To understand more fully the role of countries, lead authorship must be determined. Since most papers come from teams of scientists participating in domestic or international projects, we hold that the first author is the leader of the paper, along with the institution of country affiliation of this author. This operationalization is validated by two bodies of work. The first is that of Moya-Anegón et al. (2013) who find a strong relationship between first authorship and “corresponding author” and that of Lariviere et al. (2016) who find that first author is the strongest determinant to papers. By analyzing not only collaborative relationships, but also the leading role of each country provides an opportunity to more fully understand the dependencies of the scientific system. We may moreover determine the volume and impact of each country’s scientific output, the breadth and scope of its networks of collaboration and, consequently, the national capacity for receiving or transmitting knowledge flows (Chinchilla-Rodríguez et al. 2010).

At present, the scientific field of nanoscience and nanotechnology (NST) has attracted the attention of policymakers worldwide, and several countries have included NST research programs in their agendas. The economic and social advances of NST affect sectors such as industry, health, the environment, and national security (Huang et al. 2011). This implies both challenges and opportunities for other countries at medium levels of development, to harness their capabilities and eventually benefit from commercial opportunities through targeted investments and strategic collaborations. The fast growth of NST is also reflected in the number of publications and patents entailing advancements in knowledge or industrial applications. Against this background, scientific benchmarking can be seen as a useful aid in decision-making about research performance—especially in the case of emerging countries—for two main reasons: the first is tied to the “models of academic dependency” outlined above, while the second would be the scarce representation of developing countries in the international arena, since most studies analyzing this field are focused on developed and emergent countries (Foladori 2006; Kay and Shapira 2009, 2011).

This article explores the capacity of BRICS and select Latin American countries in their contribution to the nanoscience and nanotechnology (NST) literature and its visibility at the global level. The novelty of the contribution lies in the decomposition of leadership, plus its combination with the results of performance indicators. We compare the normalized citation of all output and leading output, as well as scientific excellence, technological impact, and the trends across collaboration types.

A comparative benchmarking exercise is presented in this paper in order to characterize the size, impact, leadership, internationalization and the degree of excellence in terms of the set of papers included in the Top 10% highly cited publications of the main producers of NST output for BRICS and select Latin American countries during the period 2003–2013. Through the identification of different capacities of countries, we attempt to measure the scientific levels of autonomy or dependency based on internationalization and leadership and gauge the benefit rate in visibility and impact of scientific production in the field of NST. Evolutionary patterns of collaboration in conjunction to its normalized citation impact are shown to view strategies in associative partnerships and their impact. We also create visual networks of international collaboration in a given country (Argentina) to represent the difference between the citations received per type of output (total, in leadership, excellent, and excellent with leadership), and the associates with whom a country has greater potential and capacity to generate knowledge of high impact, as well as the differences existing in terms of visibility depending on the type of production analyzed.

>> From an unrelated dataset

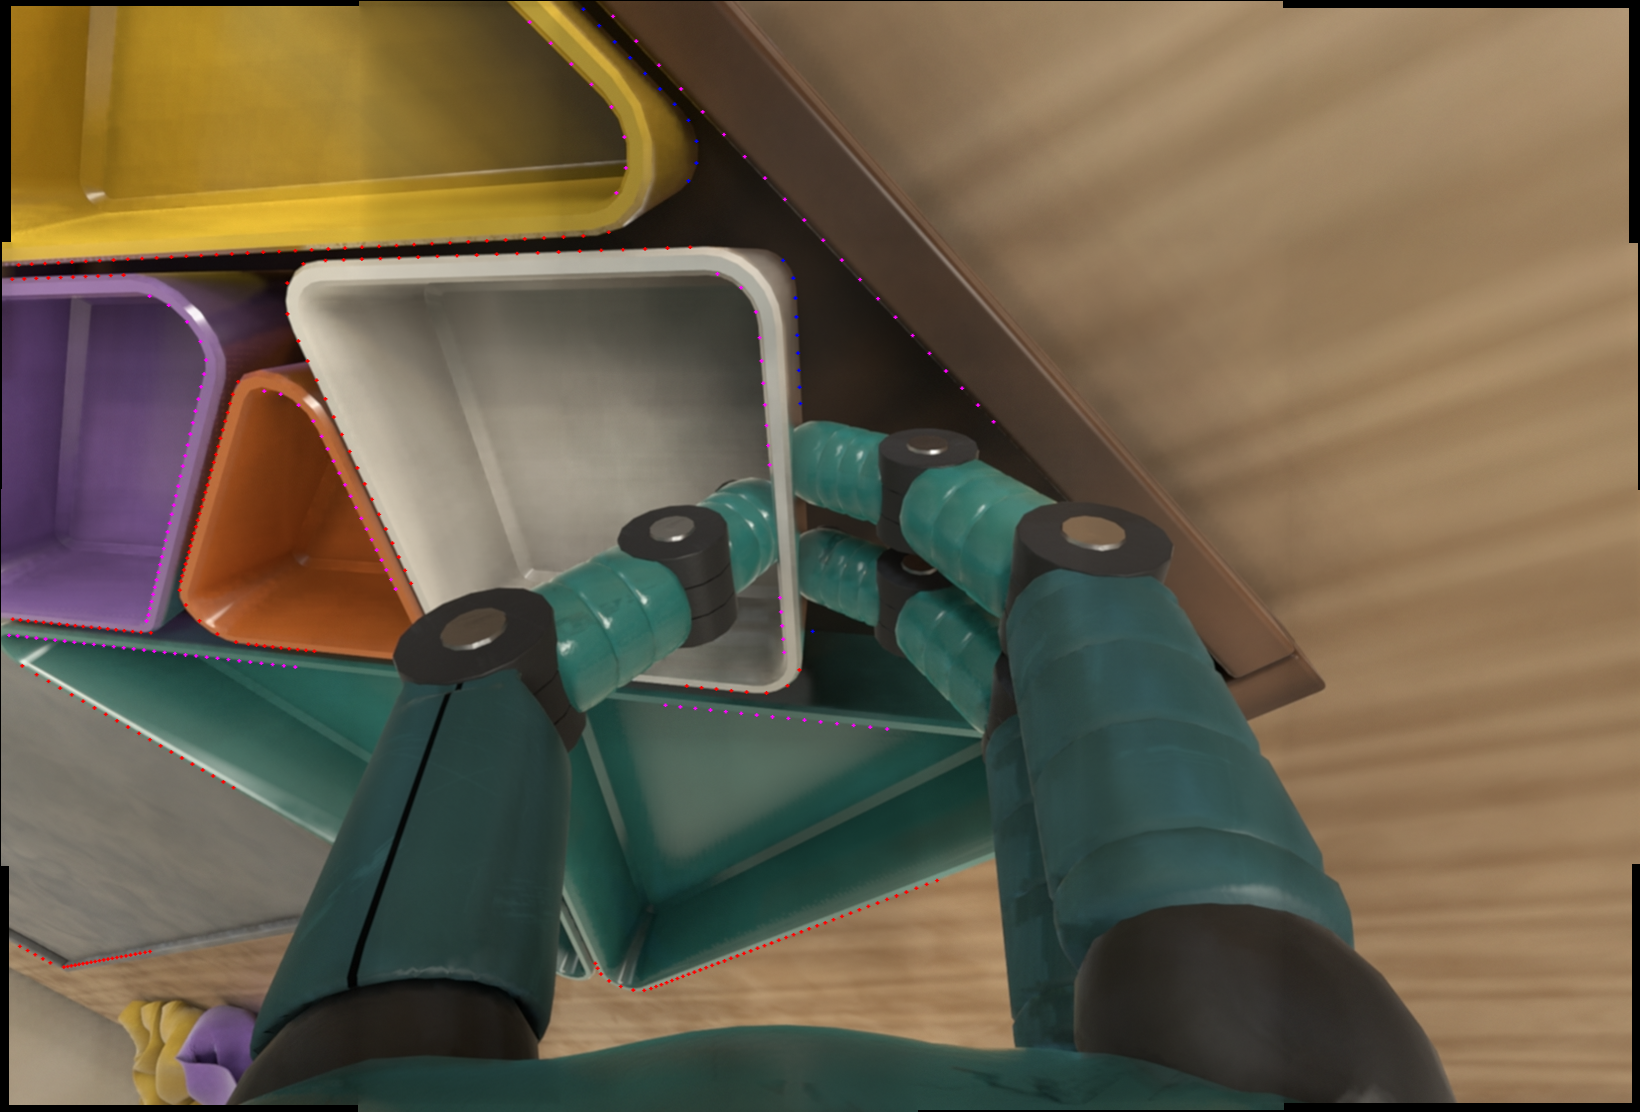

In short, we wish to determine the benefits of collaborative efforts, and answer the following questions: (a) To what degree and in which ways do emerging countries contribute to the output of NST; (b) What benefits are derived through leadership roles on scientific output; (c) What is the relationship between autonomy/dependence and subsequent output/impact; (d) What changes can be observed over time; and e) How can dependency and autonomy be visualized for a single country?

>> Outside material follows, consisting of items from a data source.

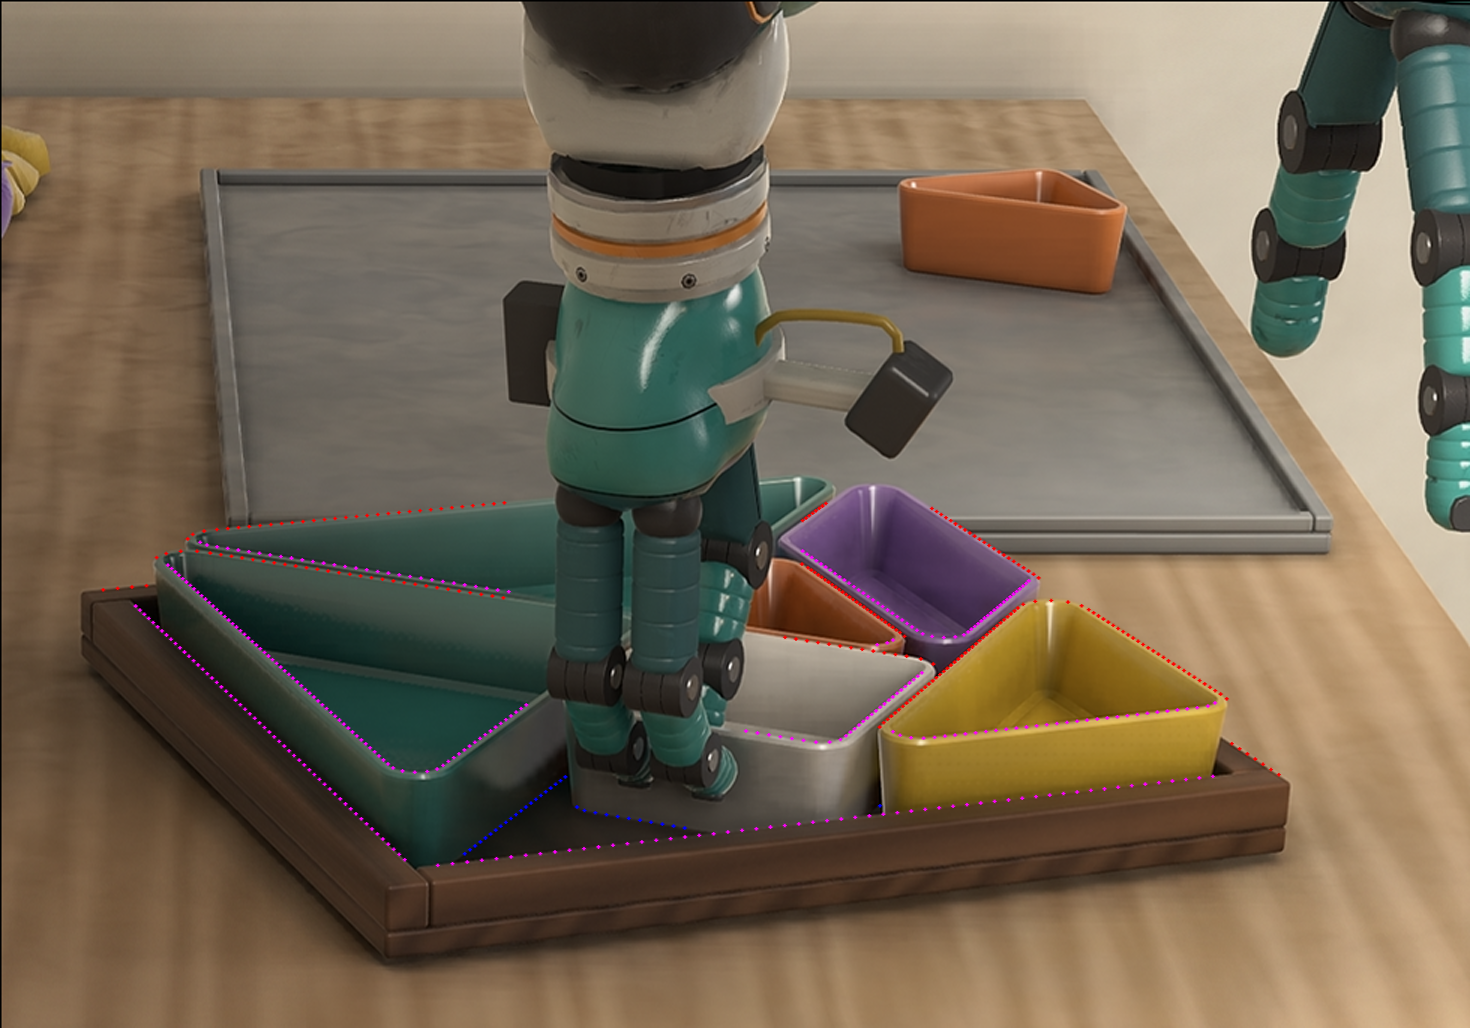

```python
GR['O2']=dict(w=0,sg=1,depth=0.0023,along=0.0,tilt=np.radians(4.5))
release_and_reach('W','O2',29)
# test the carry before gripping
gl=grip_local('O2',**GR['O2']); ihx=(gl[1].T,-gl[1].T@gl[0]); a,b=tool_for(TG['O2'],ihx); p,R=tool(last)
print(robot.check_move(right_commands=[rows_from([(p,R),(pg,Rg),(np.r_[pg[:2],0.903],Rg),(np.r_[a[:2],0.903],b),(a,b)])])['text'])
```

International scientific collaboration is strategic for the scientific and economic growth of countries, particularly for developing and peripheral countries. BRICS countries are joined in an association to foster mutual development (Finardi and Buratti 2016). Within Latin America, specific initiatives to further cooperation among research teams in the member countries foster ongoing cooperation in higher academic or researcher mobility, in pursuit of regional integration and effective cooperation (The Ibero-American Research Area, Espacio Iberoamericano del Conocimiento [EIC]; CYTED 2010). Such initiatives are key in areas of research dedicated to economic and competitive growth, such as NST. Bibliometric analysis could be very helpful to monitor the scientific activities carried out and identify patterns and strategies that prove either beneficial or counterproductive in view of the expected and actual scientific impact.

Variations can be observed in both collaboration and leadership. India is the least collaborative, with the majority of NST output classified as non-collaborative and the lowest proportion of internationally collaborative output. Russia and China demonstrated higher collaboration among domestic institutions. The highest levels of international collaboration were found in the Latin American countries and South Africa. However, there were strong differences in leadership role among these countries—while China and India led small proportions of internationally collaborative papers (16 and 13%, respectively), this was the dominant role for Colombia, Chile, Cuba, Venezuela, Uruguay, and Peru. Russia and Brazil led about a quarter of their international output and South Africa led a third.

These results are not in accordance with those of Kay and Shapira (2009), whose focus, sources, and time-period of the study were somewhat different. Whereas they focus on Brazil, Argentina, Mexico, Chile and Uruguay, our aim is to show the regional picture of Latin America. Other differences reflect changes undergone in the last decade: for instance, the income level group (defined by the World Bank) for Chile and Uruguay, or the exponential growth in publishing recorded in Web of Science (Grieneisen 2010; Chen et al. 2013). Such growth is also reflected in the Scopus database, where the documents published show a nearly threefold growth of NST world share output; the main growth spurt is between 2007 and 2013, a period when it practically doubled (Chinchilla-Rodríguez et al. 2016b).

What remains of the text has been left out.